After Jetha exited the vehicle, it sped away and faded from view the moment she turned her head. Stretching down either side of her was the bustling road of Spacers Row, no more or less busy than any other street or plaza making up Mos Eisley. Company headquarters and trade buildings rose above their dome-roofed lessers in an attempt to scrape the sky and reach the golden suns that governed all. Pedestrians crawled about like ants, with every alien and their mother’s grandfather gathered about to spend the day chasing commerce and marketing money to make more. Often, that meant cheating or being cheated, killing or being killed, with earnings spilled out like spicy food in the restroom.
Jetha sniffed and regretted it immediately. The taxi’s own odor still clung to her nostrils. Better when I get out of this bloody heat. She might have glanced up at not one but two blazing suns and shaken both fists if she hadn’t valued her eyes. Wiping a bead of sweat from her face, she turned it toward the other Zeltron beside her.

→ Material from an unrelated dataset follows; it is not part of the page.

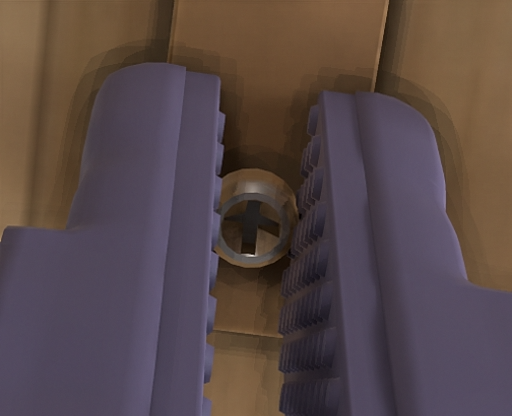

“Out of the frying pan and into the fire, am I right?”
Whatever that comment might have warranted, Jetha diverted her gaze to the building before them that looked as sand-beaten as any other but was unique with its door that stood out like a sore thumb. Perhaps one of her own, given its pink decor and the blinking bulbs of the red neon sign that neither lived nor died. “Rongo’s Roadhouse” flashed its fancy letters save for both R's, a poor gimmick that the owner would insist was the fault of poor circuitry too complicated to fix. Jetha had since presumed that the Rodian was just going for a dive bar vibe in the middle of a dive bar of a spaceport.

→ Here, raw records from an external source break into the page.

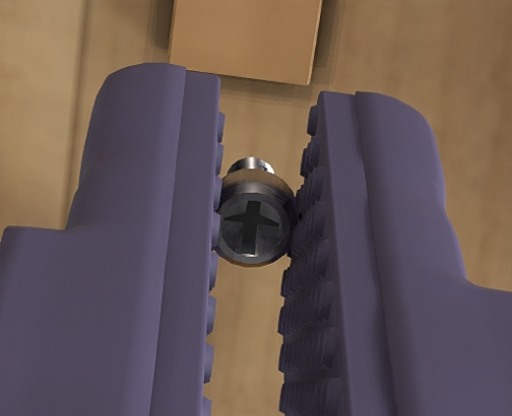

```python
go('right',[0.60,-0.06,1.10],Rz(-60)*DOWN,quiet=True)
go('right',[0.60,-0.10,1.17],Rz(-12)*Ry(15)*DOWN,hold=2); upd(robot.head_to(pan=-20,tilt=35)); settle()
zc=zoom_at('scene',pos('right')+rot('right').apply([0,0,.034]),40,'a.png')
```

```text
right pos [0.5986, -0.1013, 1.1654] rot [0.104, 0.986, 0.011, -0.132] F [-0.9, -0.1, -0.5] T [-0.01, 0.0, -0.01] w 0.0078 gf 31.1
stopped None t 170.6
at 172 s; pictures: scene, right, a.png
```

“Well, this is the place. Step through here, my love, and I’ll do more than double your earnings from our little Logan job.”
It had been an ironic ordeal, venturing from Ryloth to Tatooine, trading one desert for the other, and certainly not a feat that Jetha had felt up to accomplishing much. Heat was a cruel joke that the universe had concocted during its blistering birth, a mystery that she may yet never unravel, which was just as well. There were other black boxes that needed to be opened, inside of which was many a credit chip, and inside Rongo’s cantina of all places.
Jetha had managed to convince her fellow Zeltron that there was still money to be made, a little detour before they might part and go their separate ways, and a contact to link up with whose lucrative business opportunity had come her way through the grapevine while the Dandelion had still been spaceborne. One deal, one Rodian, two suns and two Zeltrons. What could possibly go wrong?
Adjusting the strap of her backpack, Jetha popped a stick of chewing gum into her mouth and turned to face her newfound friend once more.
“So, simply put, Rongo’s a lecherous old Rodian with a penchant for flirting and a propensity for lying. It’s part of his table manners when it comes to business, but our pheromones will only go so far with the likes of this one. All that said, I’ll buy first round?”